I spent my formative years in the field of architecture at CEPT University in Ahmedabad, India established by the Pritzer Prize winning architect, B.V.Doshi. My graduating thesis was based on the transformations of historic urban environments situated in the city of Calcutta (renamed Kolkata, 2001) in the former European quarter of the first colonial capital of the British Empire. The research identified public buildings that enveloped courtyards and urban water bodies analyzing their role as contemporary urban public and collective spaces. The study included the on-site documentation of 10 historic landmarks and 9 urban water bodies, a practice that we were familiar with having documented several Indian villages over the course of five years, mentored by professors who insisted on rigour and accuracy in recording, and evocative drawing techniques for their representation.
My postgraduate education at the Royal College of Art introduced radical ways of analyzing housing typologies and mapping, and understanding systems that own land and govern cities through public and private partnerships and legal instruments including the Co-operative Housing model, Community Land Trusts, Compulsory Purchase Orders and Eminent Domain. The issues of housing availability and affordability at the regional and metropolitan scales, and the disenfranchisement of urban inhabitants as a result of aggressive development and gentrification were two key subjects that influenced and guided my research along with the design and configuration of masterplans culminating in the articulation of the public interface and its role in integrating public and private entities and enclosures.
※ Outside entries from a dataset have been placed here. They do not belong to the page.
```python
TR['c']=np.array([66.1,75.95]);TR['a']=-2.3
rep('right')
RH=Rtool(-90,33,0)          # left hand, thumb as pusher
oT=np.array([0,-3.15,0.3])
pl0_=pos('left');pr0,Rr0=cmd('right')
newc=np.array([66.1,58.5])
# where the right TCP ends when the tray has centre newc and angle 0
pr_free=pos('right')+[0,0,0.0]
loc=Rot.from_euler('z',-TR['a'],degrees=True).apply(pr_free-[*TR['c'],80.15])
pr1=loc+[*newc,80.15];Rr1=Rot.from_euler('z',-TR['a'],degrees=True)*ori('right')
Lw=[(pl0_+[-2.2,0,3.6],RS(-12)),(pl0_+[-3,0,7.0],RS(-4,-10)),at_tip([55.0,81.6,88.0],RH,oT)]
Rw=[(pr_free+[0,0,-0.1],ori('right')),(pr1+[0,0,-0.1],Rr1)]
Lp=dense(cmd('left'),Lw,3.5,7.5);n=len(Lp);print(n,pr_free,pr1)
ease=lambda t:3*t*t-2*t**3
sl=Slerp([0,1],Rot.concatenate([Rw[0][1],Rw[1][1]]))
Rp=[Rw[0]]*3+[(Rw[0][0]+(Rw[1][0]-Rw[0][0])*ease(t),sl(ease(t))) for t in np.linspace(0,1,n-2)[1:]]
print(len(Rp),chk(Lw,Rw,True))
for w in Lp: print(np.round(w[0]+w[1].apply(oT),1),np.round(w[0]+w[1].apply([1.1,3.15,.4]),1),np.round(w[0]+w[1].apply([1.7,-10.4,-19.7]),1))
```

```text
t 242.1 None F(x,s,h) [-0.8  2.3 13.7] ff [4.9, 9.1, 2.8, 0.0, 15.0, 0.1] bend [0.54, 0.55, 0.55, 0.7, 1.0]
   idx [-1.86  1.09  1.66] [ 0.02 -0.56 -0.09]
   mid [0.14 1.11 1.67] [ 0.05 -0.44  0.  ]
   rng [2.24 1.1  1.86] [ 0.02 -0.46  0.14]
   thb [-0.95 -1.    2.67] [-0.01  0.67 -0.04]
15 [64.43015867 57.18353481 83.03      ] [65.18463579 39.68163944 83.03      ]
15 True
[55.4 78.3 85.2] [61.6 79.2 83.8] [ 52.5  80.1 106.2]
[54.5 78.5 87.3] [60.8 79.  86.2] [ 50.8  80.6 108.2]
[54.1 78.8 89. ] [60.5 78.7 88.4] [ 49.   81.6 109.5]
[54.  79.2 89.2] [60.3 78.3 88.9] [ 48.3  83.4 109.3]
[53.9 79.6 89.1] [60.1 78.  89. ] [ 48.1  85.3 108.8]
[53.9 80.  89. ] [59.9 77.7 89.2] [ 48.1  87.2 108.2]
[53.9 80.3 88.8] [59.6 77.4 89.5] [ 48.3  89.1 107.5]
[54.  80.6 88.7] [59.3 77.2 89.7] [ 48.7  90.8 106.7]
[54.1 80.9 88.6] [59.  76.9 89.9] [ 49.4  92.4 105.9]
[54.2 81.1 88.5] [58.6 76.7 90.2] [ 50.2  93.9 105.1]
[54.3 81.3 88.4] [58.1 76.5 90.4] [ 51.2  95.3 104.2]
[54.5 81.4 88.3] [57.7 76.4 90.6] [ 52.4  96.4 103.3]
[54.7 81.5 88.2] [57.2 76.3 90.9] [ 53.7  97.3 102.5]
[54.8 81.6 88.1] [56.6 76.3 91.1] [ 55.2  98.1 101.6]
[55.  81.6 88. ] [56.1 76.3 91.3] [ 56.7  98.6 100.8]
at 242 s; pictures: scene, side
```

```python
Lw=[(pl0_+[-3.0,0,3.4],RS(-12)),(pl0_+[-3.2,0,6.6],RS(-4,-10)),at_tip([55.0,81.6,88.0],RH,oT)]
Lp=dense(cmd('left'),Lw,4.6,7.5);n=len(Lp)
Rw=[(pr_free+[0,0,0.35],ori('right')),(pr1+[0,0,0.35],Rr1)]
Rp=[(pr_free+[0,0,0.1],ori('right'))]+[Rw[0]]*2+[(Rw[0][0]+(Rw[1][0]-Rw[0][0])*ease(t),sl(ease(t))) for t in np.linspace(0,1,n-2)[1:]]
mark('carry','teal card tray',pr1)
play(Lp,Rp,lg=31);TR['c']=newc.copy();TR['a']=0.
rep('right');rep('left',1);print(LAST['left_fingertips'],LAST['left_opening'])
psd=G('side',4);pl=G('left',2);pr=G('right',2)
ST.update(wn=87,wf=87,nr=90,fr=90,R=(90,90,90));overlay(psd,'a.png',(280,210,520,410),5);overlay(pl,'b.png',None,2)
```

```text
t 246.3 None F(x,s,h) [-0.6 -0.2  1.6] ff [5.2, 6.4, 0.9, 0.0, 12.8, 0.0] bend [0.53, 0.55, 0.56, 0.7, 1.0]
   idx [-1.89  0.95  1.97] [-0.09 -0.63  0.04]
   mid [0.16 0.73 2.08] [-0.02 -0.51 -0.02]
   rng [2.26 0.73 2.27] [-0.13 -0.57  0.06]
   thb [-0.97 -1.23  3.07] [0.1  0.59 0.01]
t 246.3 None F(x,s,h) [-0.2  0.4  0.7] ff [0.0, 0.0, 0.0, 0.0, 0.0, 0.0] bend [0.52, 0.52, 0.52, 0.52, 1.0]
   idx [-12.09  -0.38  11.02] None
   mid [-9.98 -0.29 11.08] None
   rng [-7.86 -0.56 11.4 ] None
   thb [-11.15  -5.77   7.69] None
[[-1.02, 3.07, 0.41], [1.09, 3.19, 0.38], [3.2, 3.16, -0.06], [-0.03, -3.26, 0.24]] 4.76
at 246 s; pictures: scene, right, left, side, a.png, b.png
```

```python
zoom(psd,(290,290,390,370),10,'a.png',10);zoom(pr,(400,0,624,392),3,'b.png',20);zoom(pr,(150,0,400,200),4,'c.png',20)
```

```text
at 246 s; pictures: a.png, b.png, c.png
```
With the intention of taking forward this cumulative knowledge from the fields of architecture and urbanism, my current research interests focus on the need to create comprehensive frameworks that discern the functioning of governmental and non-governmental bodies engaged in the protection and care of historic environments. New insights into the current balance and dynamics between national and local conservation policy in England, highlighting examples of best practice through case studies, will give an overview of the current economic and political context facing the heritage sector. By isolating successful strategies and shortcomings, this research will inform and guide future conservation policy and establish the significance of a centralized approach in the management of heritage assets and historic environments.